Overall, U.S. stocks are currently driven less by inflation data and more by geopolitical risks and energy prices. If the Middle East conflict escalates further, market risk appetite may come under additional pressure.
 

Crude Oil: IEA’s Historic Reserve Release Fails to Calm Fears, Brent Climbs Back Above $90

 
The crude oil market remains the epicenter of the current global volatility.
 
On Wednesday, WTI crude futures rose more than 4%, approaching $87 per barrel; Brent crude gained about 5%, climbing back above $92 per barrel. Notably, this rally came after the IEA announced the release of 400 million barrels of emergency oil reserves, indicating that market concerns over supply risks are far from abated.
 
In market logic, reserve releases carry symbolic meaning and can ease inventory pressures in the short run but cannot truly replace the Strait of Hormuz as a lifeline for global energy transportation.
 
What troubles the market most is the alleged attempt by Iran to lay mines in the strait, after which the U.S. military sank multiple Iranian vessels, including 16 mine-laying ships, further escalating regional military frictions.
 
Meanwhile, Britain reported that another cargo ship was attacked by projectiles near Iran’s coast, confirming that shipping security has not improved.
 
Market participants generally agree that as long as shipping risks in the Strait of Hormuz persist, international oil prices will struggle to fall meaningfully.
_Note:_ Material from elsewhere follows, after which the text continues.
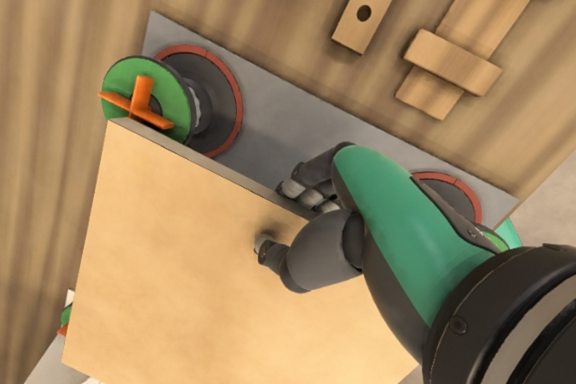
Although some investors still bet that Trump will eventually push for a swift end to the conflict, the reality is that Iran’s retaliatory actions and Israel’s open-ended tough stance both suggest supply risks may linger.
 
More importantly, the rise in oil prices affects not just crude itself. Supplies of refined products such as jet fuel and diesel are also under pressure, which will further feed into logistics, shipping, and industrial costs.
 
Oil prices are therefore no longer just a commodity market issue but a key macro variable determining global asset pricing.
 

Foreign Exchange Market: Safe-Haven Buying Supports Dollar, Markets Reassess Global Policy Paths

 
In the foreign exchange market, the U.S. dollar strengthened broadly driven by safe-haven demand.
 
As investors worry that the escalating Middle East conflict could trigger broader energy and economic shocks, the dollar has regained favor, trading above the 99 level. USD/EUR continued to rise, with a substantial cumulative gain since late February; USD/JPY also advanced, reflecting markets’ preference for liquid dollar assets in a deteriorating risk environment.
 
Analysts believe the focus of FX trading has shifted from pure economic data to the impact of the conflict and energy prices on each country’s monetary policy path.